Wednesday, April 15, 2015
An Honest Question
I know that questions like these often bring out the very worst in internet trolling, but I’ve been consistently impressed at the judgment of my wise and worldly readers, so I’ll take a chance here, because I’m really struggling with this one.
How do you explain structural racism to a thirteen year old?
The Boy is thirteen and The Girl is ten. They’re great kids -- good-hearted, smart, considerate. They’re uncommonly courteous for their respective ages.
I don’t want them to only get the approved public school version of American race relations. It’s well-meaning, in its way, but so reductionist that it tends to lead to some serious misunderstandings.
Racism is usually presented as a character flaw. It can be that, of course, but if that’s your only understanding of it, then it’s easy to take discussions of structural racism as some sort of personal attack, and to respond either in kind or dismissively. I’ve seen it too many times.
That said, though, something like “social structure” is a tough concept for an eighth grader, even a bright one. And while I want to convey a sense of reality as I see it, I want to leave enough room for their own interpretations to develop. I’d like to convey a sense that there’s something beyond individual attitudes, but to be open-ended enough that they don’t just hear it as dogma.

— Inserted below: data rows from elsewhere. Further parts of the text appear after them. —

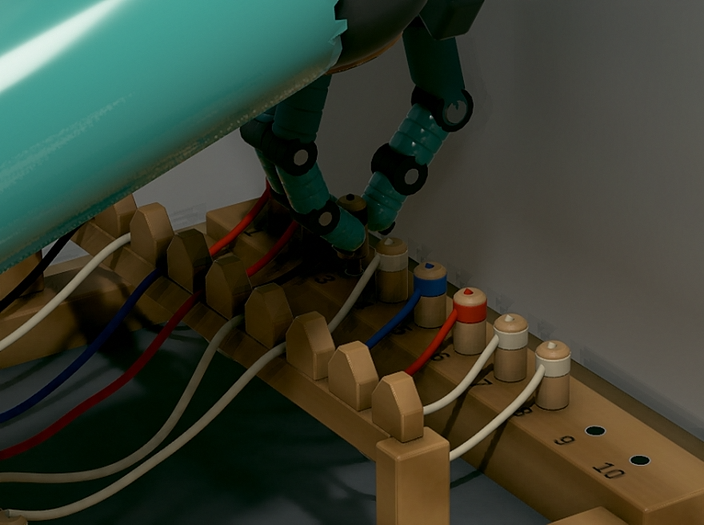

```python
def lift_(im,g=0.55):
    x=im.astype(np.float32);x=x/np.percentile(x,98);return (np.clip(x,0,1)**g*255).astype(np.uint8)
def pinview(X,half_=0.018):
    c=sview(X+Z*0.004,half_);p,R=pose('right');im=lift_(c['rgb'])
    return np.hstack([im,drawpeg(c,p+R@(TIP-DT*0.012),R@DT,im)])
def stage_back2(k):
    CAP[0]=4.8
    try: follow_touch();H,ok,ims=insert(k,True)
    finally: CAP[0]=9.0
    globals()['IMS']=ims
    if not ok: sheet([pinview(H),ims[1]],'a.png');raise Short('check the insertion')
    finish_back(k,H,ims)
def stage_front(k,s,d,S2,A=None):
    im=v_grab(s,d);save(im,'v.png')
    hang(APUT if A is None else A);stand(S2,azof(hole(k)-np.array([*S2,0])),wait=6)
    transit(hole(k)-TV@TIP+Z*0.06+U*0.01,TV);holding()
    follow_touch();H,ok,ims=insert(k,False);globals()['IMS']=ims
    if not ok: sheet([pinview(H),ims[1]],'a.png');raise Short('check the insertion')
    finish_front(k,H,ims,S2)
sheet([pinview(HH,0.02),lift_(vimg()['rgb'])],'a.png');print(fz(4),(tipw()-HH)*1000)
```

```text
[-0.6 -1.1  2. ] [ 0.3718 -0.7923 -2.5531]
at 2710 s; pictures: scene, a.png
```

So far, the best approach I’ve been able to come up with has been to discuss context around certain news stories, like police shootings. That way it doesn’t seem forced or contrived. But those stories can also fit under the “character flaw” narrative, and they necessarily focus only on a narrow slice of life.
I’m asking because as they get older, I want the kids to be able to apply their sense of decency to larger issues, and not to commit some of the sins of obliviousness (and defensiveness when called on it).
Age-appropriate sociology is tough enough. Focus on race and it’s that much tougher. But I don’t think that ignoring it, or defaulting to the “character flaw” narrative, solves the problem.
So, wise and worldly readers, I seek your help. What’s an age-appropriate way to introduce the idea of structural racism to a thirteen-year-old?